Tuesday 21 May 2013

21 May 2013: Nifty Elliott wave analysis: Trading support will be at 6140 and then at 6110. Global silence may push Indian indices lower towards 6080. Higher resistance will be at 6230.


You must read previous articles and watch the given chart carefully to understand this article completely.



For 21 May 2013: -
On 20 May 2013, FII bought INR 753.37 crs and DII sold INR 764.30 crs.
It was last hour which was full of action for bears. Nifty has slipped sharply from higher levels. I have already said that we may see a fall from higher levels in second half of trade. Nifty hit a high at 6229 while technical resistance was supposed to act at 6240.  
It is more important to note that almost all global markets are flat to negative with this morning. Market man will prefer to see Fed minutes which have scheduled to come on Wednesday. There are some threat that Fed may act to rollover partial QE. Market may turn more speculative today. Question is – Can US market sustain higher if there will be roll back in QE?
Technical charts are suggesting for a technical support at 6140. Now, suppose if it breaks then we can expect the test of support at 6110-6100 marks. Moving on higher side it will face resistance at 6200 and 6230. I am still not denying the possibility of rise on index as it is still above threshold point.
Following the history, Indian market may prefer to give moves in second half of trades. It means that I am expecting a dull first half if is it saving 6140 levels. SGX NIFTY is giving a hint for flat opening.

Strategy for Nifty May future – It has missed 6240 by just one point yesterday. We have seen sudden sell off in the second half of the session, especially in last hour. One can expect trading resistance at 6200 and 6240. In the down side, break below 6150 will drive it lower towards 6110-6100 levels. There is no running away from volatility. Key is – Are we going to see follow up of yesterday’s pullback?

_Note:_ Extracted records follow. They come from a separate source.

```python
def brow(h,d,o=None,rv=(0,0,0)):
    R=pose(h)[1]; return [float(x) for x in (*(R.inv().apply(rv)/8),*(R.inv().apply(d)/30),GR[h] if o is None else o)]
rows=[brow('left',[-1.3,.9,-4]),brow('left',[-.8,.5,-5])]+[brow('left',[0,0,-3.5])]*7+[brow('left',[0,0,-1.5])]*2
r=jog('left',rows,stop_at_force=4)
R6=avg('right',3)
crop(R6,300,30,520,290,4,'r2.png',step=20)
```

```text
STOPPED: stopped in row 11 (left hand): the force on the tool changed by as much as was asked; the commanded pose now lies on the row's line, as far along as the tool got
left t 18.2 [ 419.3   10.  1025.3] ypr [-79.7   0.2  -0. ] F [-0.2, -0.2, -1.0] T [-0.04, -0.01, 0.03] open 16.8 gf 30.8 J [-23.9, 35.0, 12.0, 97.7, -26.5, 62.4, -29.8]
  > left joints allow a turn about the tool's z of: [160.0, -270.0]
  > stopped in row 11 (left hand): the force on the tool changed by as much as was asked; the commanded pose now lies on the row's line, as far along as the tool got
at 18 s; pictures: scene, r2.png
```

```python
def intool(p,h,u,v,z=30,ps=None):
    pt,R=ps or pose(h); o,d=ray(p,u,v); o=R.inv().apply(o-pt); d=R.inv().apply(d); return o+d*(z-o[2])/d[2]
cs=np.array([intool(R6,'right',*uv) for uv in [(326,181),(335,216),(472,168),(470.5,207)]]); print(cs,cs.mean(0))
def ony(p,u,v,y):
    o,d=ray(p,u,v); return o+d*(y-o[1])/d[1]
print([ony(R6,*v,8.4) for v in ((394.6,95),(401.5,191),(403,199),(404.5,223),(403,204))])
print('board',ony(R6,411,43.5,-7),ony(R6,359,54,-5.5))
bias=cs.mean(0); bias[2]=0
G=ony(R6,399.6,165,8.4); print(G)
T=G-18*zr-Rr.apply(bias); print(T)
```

S&P 500 – It hit another high at 1673 but closed with a loss of 7 points from its intraday high. People at USA will prefer to see what Fed is going to say about QE. One must note that the rise from 1536 to 1673, there is no correction and there is a gap up from 1599 to 1610. Another thing that you need to note is that S&P 500 and its 200 DMA has biggest difference so far in the history. 200 DMA is at 1478 and S&P @ 1667. I say, correction is a natural law and it must come but I have no idea when will it come.